CampV-Week4 – Cairns

Last week at CampV + A Few Thoughts About Cairns

I spent my final stretch at CampV with the new resident artist, the amazing Laurel Boeck. We became fast friends even after I prepared an almost inedible spicy curry for her on her first night. I’ll never forget her words as she left my cabin to get a few items to mellow the spice, “We’re artists; we can do anything!” Those, my friends, are words to live by! Despite the spicy curry, she spent the next few days with me painting en plein air. I treasure new knowledge gained from other artists, and my time with Laurel was no exception. She’s a skilled artist with a generous soul and the heart of a teacher. As I drove away from CampV on my last day, I felt sad but excited to return to my home studio. I’ll apply my new skills and begin painting significant works for my next series.

The job of an artist is to continue to explore and grow.

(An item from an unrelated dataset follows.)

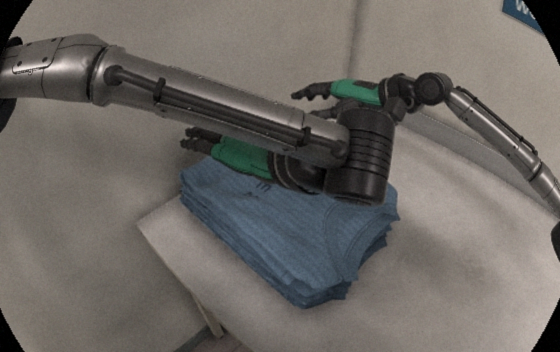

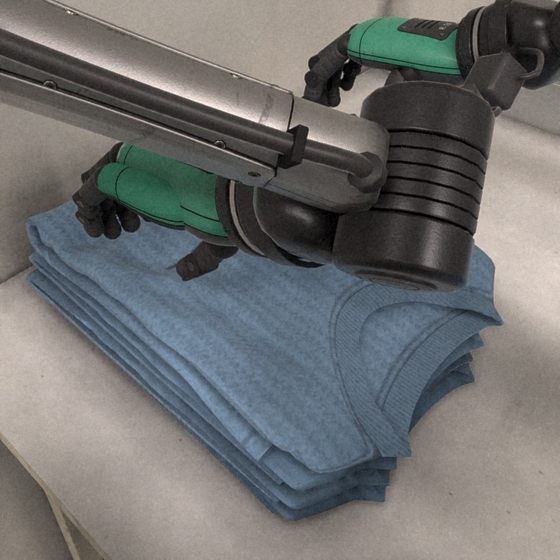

We must challenge ourselves and try new things with a willingness to take risks. We rearrange our processes and ideas to make things new. This reminds me of cairns, stacks of rocks that mark something significant. They are trail markers, summit indicators, property markers, and memorials. They are dry-stacked, sometimes in simple piles, sometimes in sculptural forms. Since they are dry-stacked, cairns get knocked down and blown over. They are then re-stacked, forever changing form, never permanent.

I’ve recently encountered cairns glued together in gift shops and private homes. In my weird little brain, a needle dragged across the album. Cairns glued together? That’s all wrong, a sacrilege! Why?

Humans desire permanence and predictability, especially as we age. I’m no longer a young woman and have more years behind than in front of me. As I’ve aged, I’ve stayed inside the lines, played it safe, and glued my metaphorical cairns together. Heck, I’ve even mortared them in place! I repeat myself, doing what I know. My residency at CampV disrupted this tendency. It knocked over a few of my most treasured cairns. A growth mentality requires disruption of the status quo and some discomfort. I enjoy this quote from David Bowie:

If you feel safe in the area you’re working in, you’re not working in the right area. Always go a little further into the water than you feel you can be in. Go a little bit out of your depth, and when you don’t feel your feet are quite touching the bottom, you’re just about in the right place to do something exciting.

Whether in shallow water or gluing cairns together, I must go deeper and put the glue away. Cairns are useful markers and way-finders, but it’s okay to knock them down, move them, and rebuild them in a new form. 

Check out Laurel’s website – www.boeckstudio.com

CampV-Weeks 2-3- The Joy of Play

Here at CampV, weeks two and three flew past so quickly that I neglected to post after week two – oops. No one will ever accuse me of being a social media influencer or maven, and I’m okay with that. 

I’ve never had this much uninterrupted, focused, creative time to think, research, and sketch. I’m amazed at the insight I’ve gained. My ideas for the next series are coming together and making sense. I’ve also started making digital collages from the hundreds of photos of the Dolores River and the surrounding landscape. So far, I’ve put over 1000 miles on my car while out taking those photos.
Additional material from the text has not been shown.